The Lunar Roving Vehicle on the Moon

“Up on the Moon the car only weighed 80lbs,” says Duke, “so you could pick it up, but it would carry 1200lbs. We turned it around, put up the seats, powered it up and drove off. Before the rover came, 400 metres was probably the limit of walking. But with the rover we could go six or seven kilometres from the landing site and that helped to revolutionise lunar exploration as we got samples from all these places on the extremes.”

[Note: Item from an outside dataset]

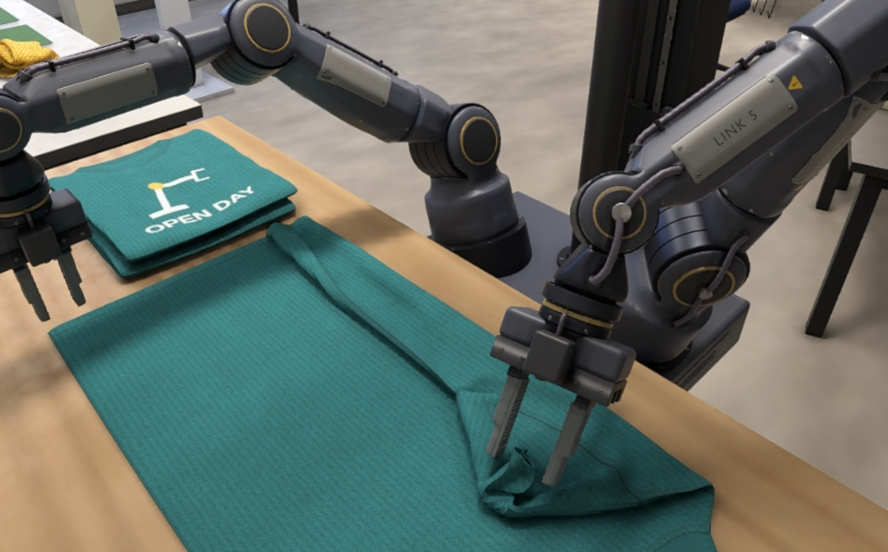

Three metres long and almost as wide, the LRV used a tubular aluminium chassis to which was attached double-wishbone suspension over torsion bars front and rear, providing a generous ground clearance of 360 millimetres when fully loaded. Those wire wheels, overlaid with a tread pattern of titanium chevrons, were independently driven by four 0.25hp electric motors and controlled by a joystick rather than a conventional steering wheel.

“The thing would climb a 25 degree slope,” Duke remembers with a smile, “so on the second day we drove down to Stone Mountain and we started up. It felt like I was going to fall out the back of the thing, but that wasn’t nearly as exciting as turning around and going downhill. I’m glad we were strapped in as this thing was bouncing around like crazy.” In total, Duke and Young covered over 26km in their LRV, travelling as far as 4.5 km from the lunar module and clocking up near three and a half hours drive time. But the remarkable little vehicle was apparently unphased.

“I don’t think we used even half of a battery during our three day stay up there,” Duke says. “When we left, we left the car parked with the camera on to record lift off. After lift-off they continued to move the camera around and the batteries went dead several days later. It was extremely reliable and I think even today, if we went back with two batteries we could put them in, power it up and go again. I’ve always said, if you want an $8 million car with a dead battery, I can tell you where to go get one.”

Charlie Duke and the Taycan Turbo S

Despite driving one of the most advanced and innovative vehicles in human history, Duke had never driven an EV until Porsche suggested he take the all-electric Taycan for a brief spin at a small airport near Austin, Texas. For Porsche it was an honour to hear the first impressions of a new technological environment from a man well versed in operating at the outer limits of what is possible.

“I’ve driven golf carts of course,” Duke says, “but down here on Earth I had never driven a car that was all-electric. But I think I have the same mental outlook for a new car as I have for an airplane. First I have to sit there and take it all in. The visibility and layout of the cockpit, throttle and controls. It’s an amazing car, and the technology in the Taycan is an order of magnitude over our rover.”

Taycan Turbo S, Austin, Texas, USA, 2021, Porsche AG
Interior of the Taycan Turbo S

All three LRVs were left on the moon’s surface where they remain to this day, pioneers of their era, still gathering moon dust half a century on. But the world below keeps spinning, and the bravery and ambition of Duke and his fellow astronauts remains an inspiration as we continue to push the boundaries of mobility. Small steps, giants leaps.